But here is the Great WW2 Truck Conundrum. This truck was used by nearly everyone in WW2, yet apart from a few (pretty expensive) resin models and a (very) few LRDG models with cut off cabs, you just cannot get these models in 20mm scale. You'd have thought something that you can use for every darn army in WW2 in every tear and sector would be a popular kit, but no.


The Ubiquitous Truck - The UDF Entering Abyssinia 1941 (above) and (below) in Italy 1944/5 (below)

South African 3-ton truck

(Below) Australian Artillery tractor with 4x4 Marmon Herrington transmission , then Ford in German service, then Russian. The Russian one sports teh 1942 -onwards grill shape, and (to quote) "Together with his civilian ancestor, the 2G8T, from which he differed in the engine type and some minor modifications, the total amount of delivery sums up to 61,000, making the »Ford-6« the second most delivered truck."

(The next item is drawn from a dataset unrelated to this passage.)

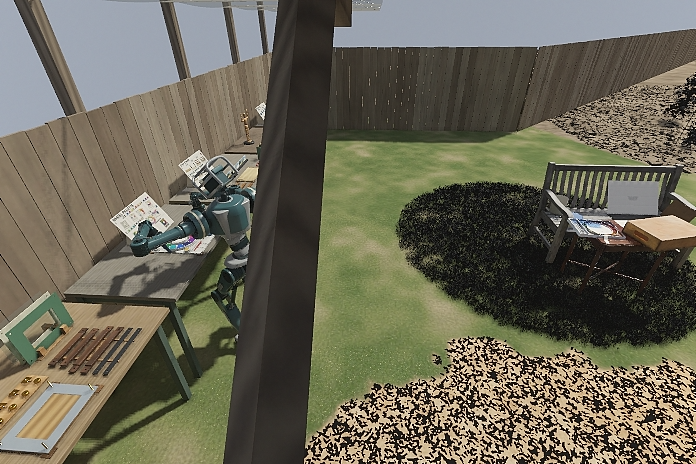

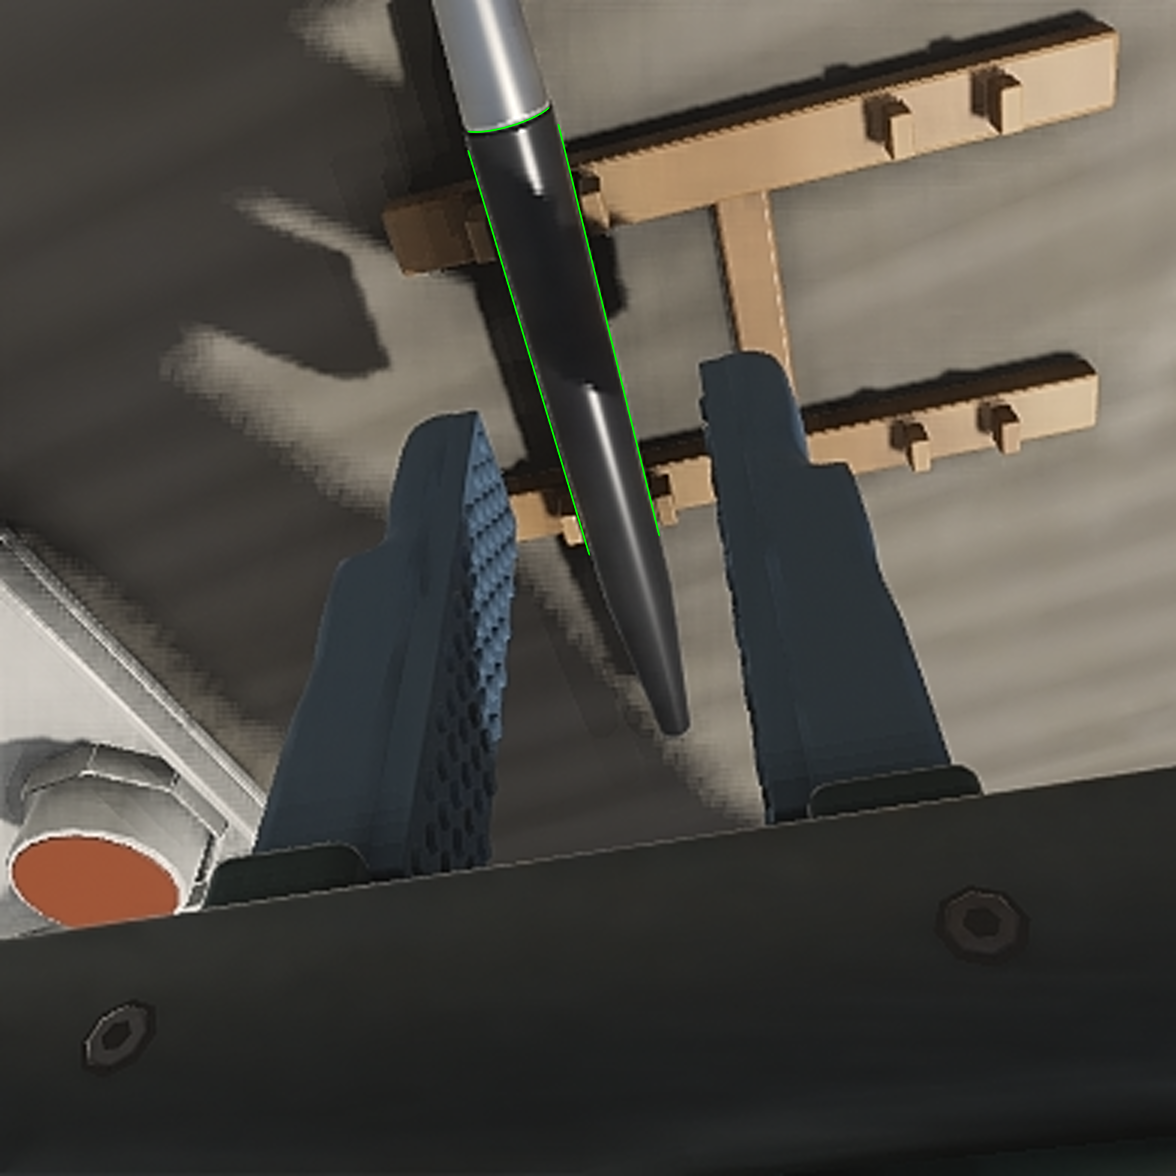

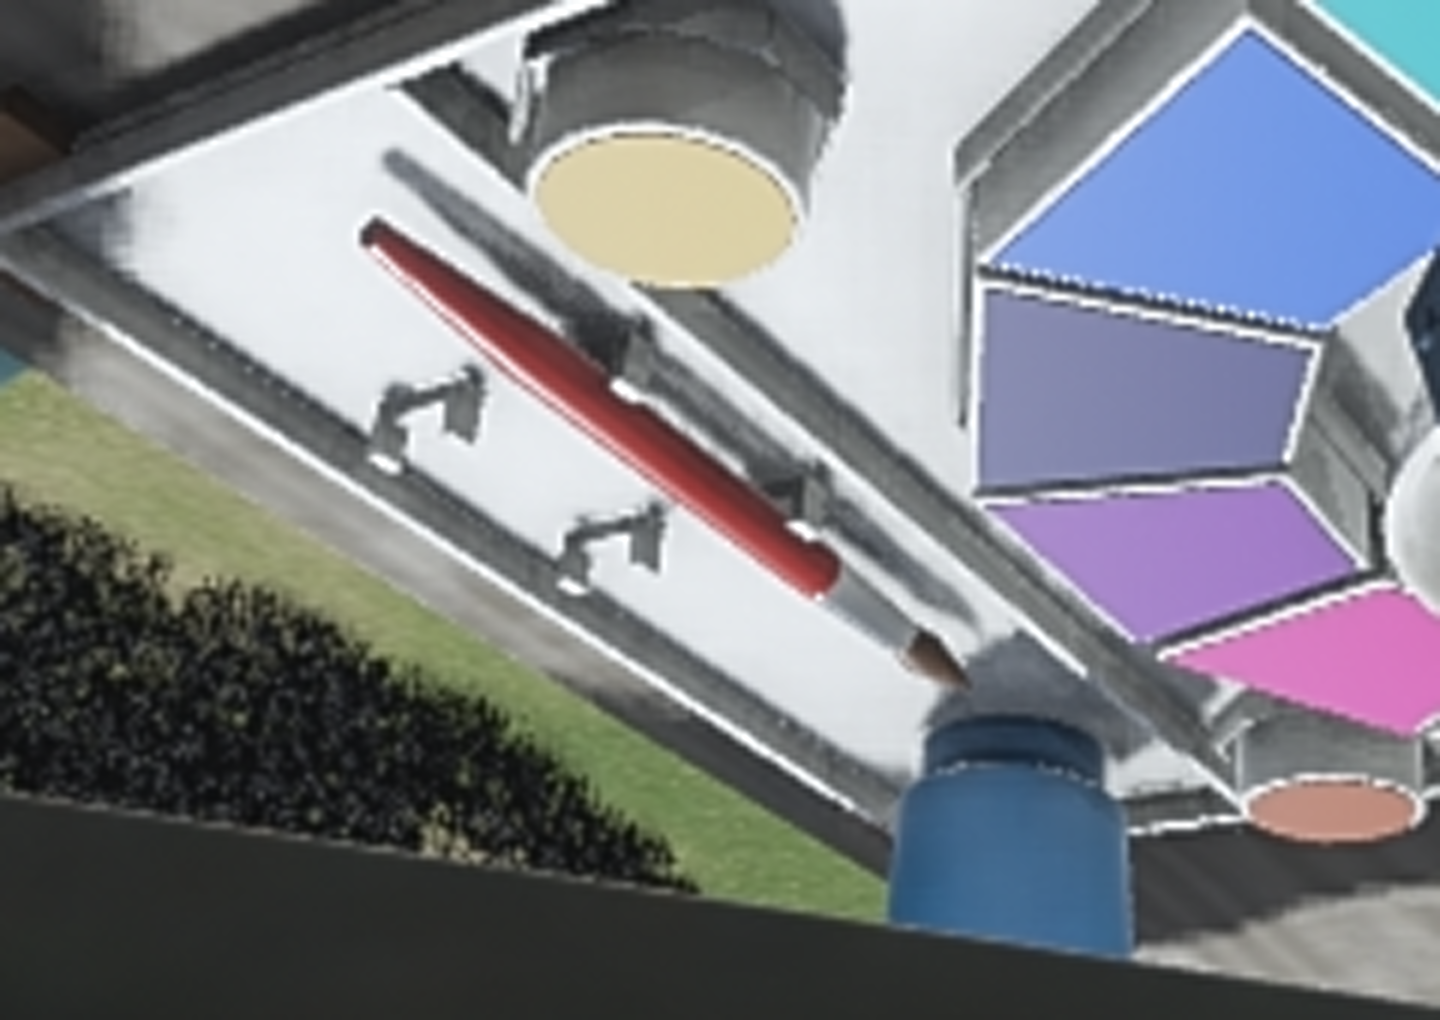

Anyway, I happened to notice that a Russian kit manufacturer, PST, makes the Long Wheelbase Ford in Soviet service with exactly the right shape but has the the 1942-onwards grill, and for a reasonable price. I decided that (given the entire lack of these very common trucks in any wargames army, and thus the total lack of demand) that only the most rivet-counter wargamers would notice the difference between the '41 and '42 grills, or tell the difference between a '42 Ford or early war Chevy, and brought PST trucks on board in big numbers for my UDF army.
Converting from 30cwt to 15-20 cwt truck

Its just a matter of changing wheelbase length and back of truck, and the PST kit lends itself to an easy conversion - bringing the back wheelset forward, chopping the flatbed off at the 3rd stanchion, and ditto the side boards and tarp cover is a very simple operation 

Conversion from 30cwt LWB (left) to SWB (right), the SWB model can also be used for 1 tonner (20 cwt) that can (ahem) proxy for 15 cwt trucks without looking too out of place. More of the UDF truck park being built is in rear of photo...)  
The Truck for all seasons 

Having now built a bunch of these trucks, and looking at the meagre collection of trucks in my collection of US, later Commonwealth and Soviet 20mm armies it also became clear that, if painted with a suitable brown-green-dusty paint scheme all of them could use it as well. (Germans a bit harder as Ford Germany was cut off and never upped to the '43 grill, but hey who cares - could be captured ones right?)

As to colouring, this a picture of a South African truck in Italy 1944/5 (Dodge, as it happens - Chevies & Dodge's had a similar experience to Fords) - generic green-brown + dust s probably OK for all Allied armies at any rate, Jerry will just have to have captured ones when I play them :)

Thus I now have the Truck for All Seasons, for all my armies, (albeit with a little bit of licence....) 

Wednesday, 17 February 2016

Saxe-Märchen's forces take Honours of War

We were trying out the new Osprey Honours of War 7YW rules, using one of the scenarios in the book, and using my armies - so Saxe-Märchen's forces were one side and my French the other, and one of the other club members took some pics of the game - so here are some pix of my Imagi-nation in action:

Regiments Wahlheim and Driebrucken advancing


Sarkozy Hussars (still being re-based but sent into action anyway) backed up by the Malthus Dragoons 


 Here comes trouble - French Horse en avance!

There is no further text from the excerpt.